Лагерники ищут защиты, забавы, дружбы, разговора, развлечения, тепла. Из всего этого списка по-настоящему нужно только тепло. Даже за блат придётся отвечать.
Его рота пока четырнадцатая — запретная: здесь собраны люди, склонные к побегу. Выход за пределы монастыря им запрещён.
Всему своё время.
Лучшее место в тени, лучшая работа — ночью: ночью опасные люди утомлённей, конвой тупей и видит меньше. Ночью легко перепутаться с другими, не отличать самого себя от соседа.
Не думать и не помнить тоже лучше всего ночью.

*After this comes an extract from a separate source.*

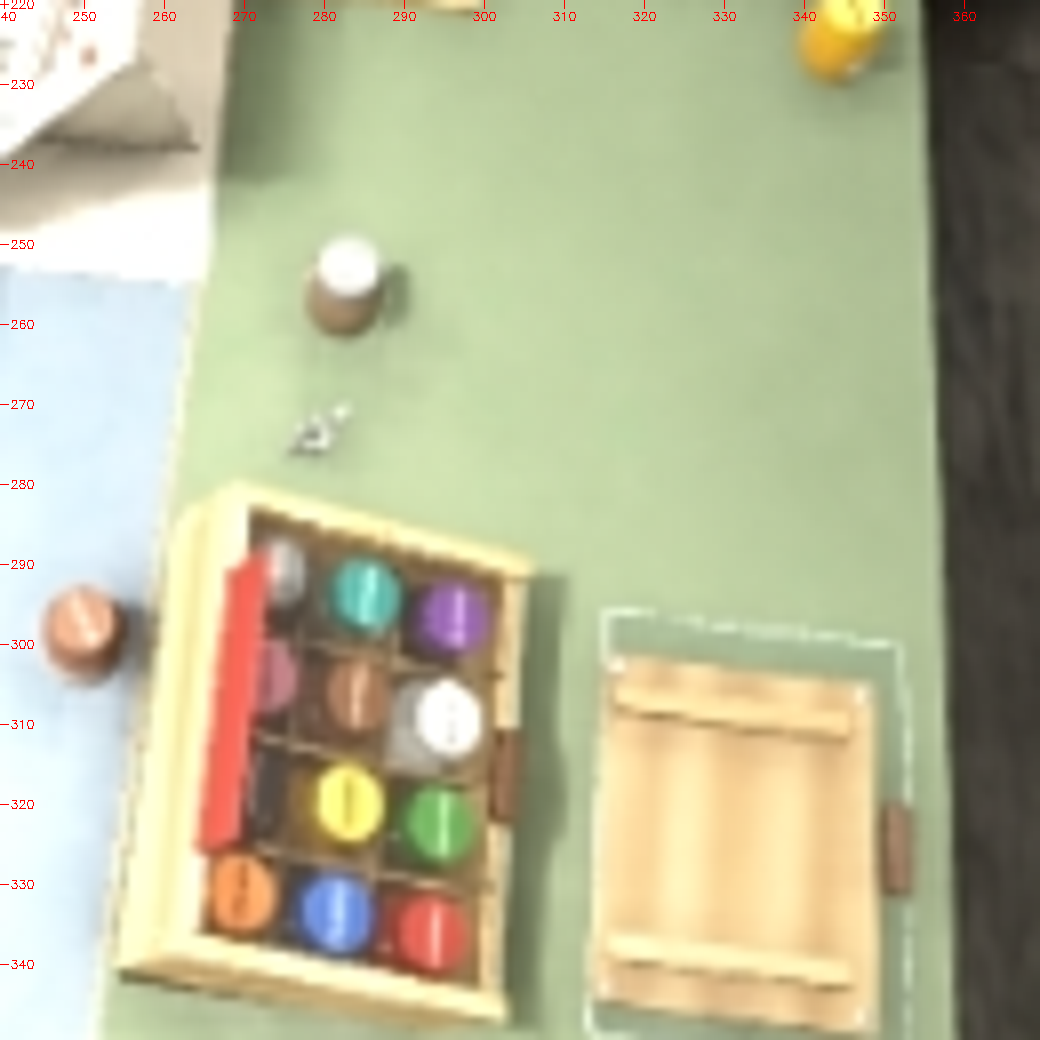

От Крапина с Лисьего острова передали вещи — там была материнская подушка. Почувствовал к этой подушке что-то человеческое, проколовшее в сердце, — и вскоре выгодно обменял её.
Доходящие в лагерь газеты читал, как новости с того света, которого нет в природе, но вести оттуда идут.
В роте по имени его почти никто не знал: фамилию слышат на поверках, и достаточно.
Артём вёл себя так, как будто у него и нет никакого имени. Он — соловецкий гражданин.
На последнем осеннем пароходе приплыла последняя в этом году партия заключённых.
Там было много зелёных, ребячливых, зубастых, по-дурацкому улыбчивых, по-глупому напуганных, — они боялись и, пересиливая страх, спрашивали у тех, кто, на их взгляд, мог ответить.
Один подошёл к Артёму во дворе, у ларька, как-то выделил его, а может, спрашивал подряд каждого и копил ответы.
Спросил: как?
Артём смотрел в сторону. Вдохнул и выдохнул. Кивнул: бывай.
Мог бы ответить: так.
Если подробнее, то вот.
Бог есть, но он не нуждается в нашей вере. Он как воздух. Разве воздуху нужно, чтоб мы в него верили?
В чём нуждаемся мы — это другой вопрос.
Потом будут говорить, что здесь был ад. А здесь была жизнь.
Смерть — это тоже вполне себе жизнь: надо дожить до этой мысли, её с разбегу не поймёшь.
Что до ада — то он всего лишь одна из форм жизни, ничего страшного.
Но ничего не сказал, пожал плечами, кивнул на Щелкачова — Щелкачов пришёл к ларьку за бумагой и карандашом, он любит всё объяснять.
Артём купил себе стакан молока, медленно выпил — стоя к людям не лицом, в лицо могут рассмотреть, и не спиной — в спину могут толкнуть, а боком.
В молоко падали редкие снежинки.
Вернулся в расположение роты, прилёг на свои нары, нары у него не внизу и не вверху, а посередине.
Тюленью куртку Артём вывернул наизнанку и обшил каким-то рваньём — получилось как раз то безобразие, что требовалось. По крайней мере, красноармейцы зариться не будут. Он не снимал её никогда, даже в роте. Спал тоже в ней.
На том же, именуемом «Глеб Бокий», пароходе вернули в лагерь Осипа Троянского.